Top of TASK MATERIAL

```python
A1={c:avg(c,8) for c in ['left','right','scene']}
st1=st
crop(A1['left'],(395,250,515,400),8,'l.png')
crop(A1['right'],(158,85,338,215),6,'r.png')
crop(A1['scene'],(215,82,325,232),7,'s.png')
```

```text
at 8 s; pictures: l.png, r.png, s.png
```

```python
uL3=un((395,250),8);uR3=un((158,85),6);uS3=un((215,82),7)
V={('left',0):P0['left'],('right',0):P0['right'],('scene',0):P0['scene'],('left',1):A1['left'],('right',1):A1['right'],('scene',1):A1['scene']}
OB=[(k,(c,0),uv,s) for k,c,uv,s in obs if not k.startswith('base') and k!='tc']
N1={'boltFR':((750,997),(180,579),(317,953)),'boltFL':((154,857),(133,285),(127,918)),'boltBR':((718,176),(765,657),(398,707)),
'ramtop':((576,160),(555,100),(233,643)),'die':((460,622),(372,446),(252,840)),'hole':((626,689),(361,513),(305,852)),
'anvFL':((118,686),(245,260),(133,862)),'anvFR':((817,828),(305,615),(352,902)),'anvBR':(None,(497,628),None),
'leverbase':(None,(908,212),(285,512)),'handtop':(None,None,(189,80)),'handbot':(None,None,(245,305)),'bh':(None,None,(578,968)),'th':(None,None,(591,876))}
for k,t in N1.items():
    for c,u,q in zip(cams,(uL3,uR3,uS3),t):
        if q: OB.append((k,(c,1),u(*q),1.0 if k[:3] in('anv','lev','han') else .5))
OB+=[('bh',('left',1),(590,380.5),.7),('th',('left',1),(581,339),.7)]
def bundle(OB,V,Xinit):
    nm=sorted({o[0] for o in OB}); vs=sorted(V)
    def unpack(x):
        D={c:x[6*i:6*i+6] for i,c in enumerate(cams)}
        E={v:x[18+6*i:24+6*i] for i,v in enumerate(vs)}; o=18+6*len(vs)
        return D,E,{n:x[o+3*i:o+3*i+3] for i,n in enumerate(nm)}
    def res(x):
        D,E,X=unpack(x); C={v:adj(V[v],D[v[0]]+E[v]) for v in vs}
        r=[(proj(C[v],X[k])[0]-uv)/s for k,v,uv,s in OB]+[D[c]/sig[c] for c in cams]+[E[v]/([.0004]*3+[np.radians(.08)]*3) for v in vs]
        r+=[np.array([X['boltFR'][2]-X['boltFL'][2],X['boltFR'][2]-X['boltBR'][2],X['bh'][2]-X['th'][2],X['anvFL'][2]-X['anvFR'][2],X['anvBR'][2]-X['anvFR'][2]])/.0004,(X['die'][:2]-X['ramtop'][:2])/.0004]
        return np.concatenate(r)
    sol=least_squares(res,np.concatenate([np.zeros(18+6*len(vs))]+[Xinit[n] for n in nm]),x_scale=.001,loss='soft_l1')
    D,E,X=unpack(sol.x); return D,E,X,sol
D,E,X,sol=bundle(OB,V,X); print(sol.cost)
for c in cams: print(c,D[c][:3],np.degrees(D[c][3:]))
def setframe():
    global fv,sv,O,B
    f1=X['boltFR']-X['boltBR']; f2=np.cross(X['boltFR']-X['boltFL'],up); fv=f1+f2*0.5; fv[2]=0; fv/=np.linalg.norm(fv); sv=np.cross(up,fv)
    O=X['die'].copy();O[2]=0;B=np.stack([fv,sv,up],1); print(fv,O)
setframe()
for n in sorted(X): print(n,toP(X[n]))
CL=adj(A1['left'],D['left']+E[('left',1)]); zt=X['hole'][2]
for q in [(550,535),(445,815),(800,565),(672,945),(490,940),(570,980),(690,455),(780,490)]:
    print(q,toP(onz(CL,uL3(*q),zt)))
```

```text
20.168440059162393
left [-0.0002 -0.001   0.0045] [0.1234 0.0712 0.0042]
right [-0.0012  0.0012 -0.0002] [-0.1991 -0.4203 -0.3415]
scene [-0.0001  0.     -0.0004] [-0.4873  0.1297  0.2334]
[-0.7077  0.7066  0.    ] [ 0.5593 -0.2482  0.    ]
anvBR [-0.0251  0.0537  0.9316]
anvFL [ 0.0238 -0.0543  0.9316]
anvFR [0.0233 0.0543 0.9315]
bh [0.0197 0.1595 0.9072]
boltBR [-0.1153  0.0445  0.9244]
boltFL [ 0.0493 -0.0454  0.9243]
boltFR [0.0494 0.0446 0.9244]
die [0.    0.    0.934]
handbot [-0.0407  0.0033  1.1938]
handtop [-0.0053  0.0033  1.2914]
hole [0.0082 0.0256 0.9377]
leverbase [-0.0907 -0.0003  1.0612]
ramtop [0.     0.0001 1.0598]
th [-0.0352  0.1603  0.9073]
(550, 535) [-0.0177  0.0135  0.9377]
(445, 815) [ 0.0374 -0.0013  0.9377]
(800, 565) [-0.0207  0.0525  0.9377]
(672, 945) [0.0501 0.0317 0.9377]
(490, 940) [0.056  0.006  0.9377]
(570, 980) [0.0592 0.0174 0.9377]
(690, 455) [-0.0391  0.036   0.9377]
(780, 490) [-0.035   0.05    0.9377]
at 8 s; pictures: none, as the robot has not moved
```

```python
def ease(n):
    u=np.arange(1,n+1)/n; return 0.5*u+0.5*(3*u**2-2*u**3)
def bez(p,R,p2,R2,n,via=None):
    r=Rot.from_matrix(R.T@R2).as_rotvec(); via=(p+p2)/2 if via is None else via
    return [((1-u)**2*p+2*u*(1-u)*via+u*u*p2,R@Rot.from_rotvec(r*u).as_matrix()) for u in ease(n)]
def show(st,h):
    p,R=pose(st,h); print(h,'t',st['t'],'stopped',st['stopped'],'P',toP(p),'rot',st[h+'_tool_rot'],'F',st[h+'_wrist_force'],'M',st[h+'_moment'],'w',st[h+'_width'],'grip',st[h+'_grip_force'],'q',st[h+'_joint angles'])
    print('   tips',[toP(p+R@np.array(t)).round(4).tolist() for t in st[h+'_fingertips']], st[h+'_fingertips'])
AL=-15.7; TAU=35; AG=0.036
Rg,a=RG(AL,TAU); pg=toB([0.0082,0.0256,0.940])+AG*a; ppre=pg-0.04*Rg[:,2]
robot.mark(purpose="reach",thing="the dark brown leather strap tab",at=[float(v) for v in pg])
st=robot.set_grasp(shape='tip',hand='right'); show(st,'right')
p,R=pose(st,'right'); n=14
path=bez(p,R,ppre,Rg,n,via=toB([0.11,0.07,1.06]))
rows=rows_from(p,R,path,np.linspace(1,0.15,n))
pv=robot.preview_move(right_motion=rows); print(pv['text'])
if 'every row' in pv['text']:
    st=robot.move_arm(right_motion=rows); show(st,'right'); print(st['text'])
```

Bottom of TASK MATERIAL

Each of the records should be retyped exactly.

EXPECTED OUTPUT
```python
A1={c:avg(c,8) for c in ['left','right','scene']}
st1=st
crop(A1['left'],(395,250,515,400),8,'l.png')
crop(A1['right'],(158,85,338,215),6,'r.png')
crop(A1['scene'],(215,82,325,232),7,'s.png')
```

```text
at 8 s; pictures: l.png, r.png, s.png
```

```python
uL3=un((395,250),8);uR3=un((158,85),6);uS3=un((215,82),7)
V={('left',0):P0['left'],('right',0):P0['right'],('scene',0):P0['scene'],('left',1):A1['left'],('right',1):A1['right'],('scene',1):A1['scene']}
OB=[(k,(c,0),uv,s) for k,c,uv,s in obs if not k.startswith('base') and k!='tc']
N1={'boltFR':((750,997),(180,579),(317,953)),'boltFL':((154,857),(133,285),(127,918)),'boltBR':((718,176),(765,657),(398,707)),
'ramtop':((576,160),(555,100),(233,643)),'die':((460,622),(372,446),(252,840)),'hole':((626,689),(361,513),(305,852)),
'anvFL':((118,686),(245,260),(133,862)),'anvFR':((817,828),(305,615),(352,902)),'anvBR':(None,(497,628),None),
'leverbase':(None,(908,212),(285,512)),'handtop':(None,None,(189,80)),'handbot':(None,None,(245,305)),'bh':(None,None,(578,968)),'th':(None,None,(591,876))}
for k,t in N1.items():
    for c,u,q in zip(cams,(uL3,uR3,uS3),t):
        if q: OB.append((k,(c,1),u(*q),1.0 if k[:3] in('anv','lev','han') else .5))
OB+=[('bh',('left',1),(590,380.5),.7),('th',('left',1),(581,339),.7)]
def bundle(OB,V,Xinit):
    nm=sorted({o[0] for o in OB}); vs=sorted(V)
    def unpack(x):
        D={c:x[6*i:6*i+6] for i,c in enumerate(cams)}
        E={v:x[18+6*i:24+6*i] for i,v in enumerate(vs)}; o=18+6*len(vs)
        return D,E,{n:x[o+3*i:o+3*i+3] for i,n in enumerate(nm)}
    def res(x):
        D,E,X=unpack(x); C={v:adj(V[v],D[v[0]]+E[v]) for v in vs}
        r=[(proj(C[v],X[k])[0]-uv)/s for k,v,uv,s in OB]+[D[c]/sig[c] for c in cams]+[E[v]/([.0004]*3+[np.radians(.08)]*3) for v in vs]
        r+=[np.array([X['boltFR'][2]-X['boltFL'][2],X['boltFR'][2]-X['boltBR'][2],X['bh'][2]-X['th'][2],X['anvFL'][2]-X['anvFR'][2],X['anvBR'][2]-X['anvFR'][2]])/.0004,(X['die'][:2]-X['ramtop'][:2])/.0004]
        return np.concatenate(r)
    sol=least_squares(res,np.concatenate([np.zeros(18+6*len(vs))]+[Xinit[n] for n in nm]),x_scale=.001,loss='soft_l1')
    D,E,X=unpack(sol.x); return D,E,X,sol
D,E,X,sol=bundle(OB,V,X); print(sol.cost)
for c in cams: print(c,D[c][:3],np.degrees(D[c][3:]))
def setframe():
    global fv,sv,O,B
    f1=X['boltFR']-X['boltBR']; f2=np.cross(X['boltFR']-X['boltFL'],up); fv=f1+f2*0.5; fv[2]=0; fv/=np.linalg.norm(fv); sv=np.cross(up,fv)
    O=X['die'].copy();O[2]=0;B=np.stack([fv,sv,up],1); print(fv,O)
setframe()
for n in sorted(X): print(n,toP(X[n]))
CL=adj(A1['left'],D['left']+E[('left',1)]); zt=X['hole'][2]
for q in [(550,535),(445,815),(800,565),(672,945),(490,940),(570,980),(690,455),(780,490)]:
    print(q,toP(onz(CL,uL3(*q),zt)))
```

```text
20.168440059162393
left [-0.0002 -0.001   0.0045] [0.1234 0.0712 0.0042]
right [-0.0012  0.0012 -0.0002] [-0.1991 -0.4203 -0.3415]
scene [-0.0001  0.     -0.0004] [-0.4873  0.1297  0.2334]
[-0.7077  0.7066  0.    ] [ 0.5593 -0.2482  0.    ]
anvBR [-0.0251  0.0537  0.9316]
anvFL [ 0.0238 -0.0543  0.9316]
anvFR [0.0233 0.0543 0.9315]
bh [0.0197 0.1595 0.9072]
boltBR [-0.1153  0.0445  0.9244]
boltFL [ 0.0493 -0.0454  0.9243]
boltFR [0.0494 0.0446 0.9244]
die [0.    0.    0.934]
handbot [-0.0407  0.0033  1.1938]
handtop [-0.0053  0.0033  1.2914]
hole [0.0082 0.0256 0.9377]
leverbase [-0.0907 -0.0003  1.0612]
ramtop [0.     0.0001 1.0598]
th [-0.0352  0.1603  0.9073]
(550, 535) [-0.0177  0.0135  0.9377]
(445, 815) [ 0.0374 -0.0013  0.9377]
(800, 565) [-0.0207  0.0525  0.9377]
(672, 945) [0.0501 0.0317 0.9377]
(490, 940) [0.056  0.006  0.9377]
(570, 980) [0.0592 0.0174 0.9377]
(690, 455) [-0.0391  0.036   0.9377]
(780, 490) [-0.035   0.05    0.9377]
at 8 s; pictures: none, as the robot has not moved
```

```python
def ease(n):
    u=np.arange(1,n+1)/n; return 0.5*u+0.5*(3*u**2-2*u**3)
def bez(p,R,p2,R2,n,via=None):
    r=Rot.from_matrix(R.T@R2).as_rotvec(); via=(p+p2)/2 if via is None else via
    return [((1-u)**2*p+2*u*(1-u)*via+u*u*p2,R@Rot.from_rotvec(r*u).as_matrix()) for u in ease(n)]
def show(st,h):
    p,R=pose(st,h); print(h,'t',st['t'],'stopped',st['stopped'],'P',toP(p),'rot',st[h+'_tool_rot'],'F',st[h+'_wrist_force'],'M',st[h+'_moment'],'w',st[h+'_width'],'grip',st[h+'_grip_force'],'q',st[h+'_joint angles'])
    print('   tips',[toP(p+R@np.array(t)).round(4).tolist() for t in st[h+'_fingertips']], st[h+'_fingertips'])
AL=-15.7; TAU=35; AG=0.036
Rg,a=RG(AL,TAU); pg=toB([0.0082,0.0256,0.940])+AG*a; ppre=pg-0.04*Rg[:,2]
robot.mark(purpose="reach",thing="the dark brown leather strap tab",at=[float(v) for v in pg])
st=robot.set_grasp(shape='tip',hand='right'); show(st,'right')
p,R=pose(st,'right'); n=14
path=bez(p,R,ppre,Rg,n,via=toB([0.11,0.07,1.06]))
rows=rows_from(p,R,path,np.linspace(1,0.15,n))
pv=robot.preview_move(right_motion=rows); print(pv['text'])
if 'every row' in pv['text']:
    st=robot.move_arm(right_motion=rows); show(st,'right'); print(st['text'])
```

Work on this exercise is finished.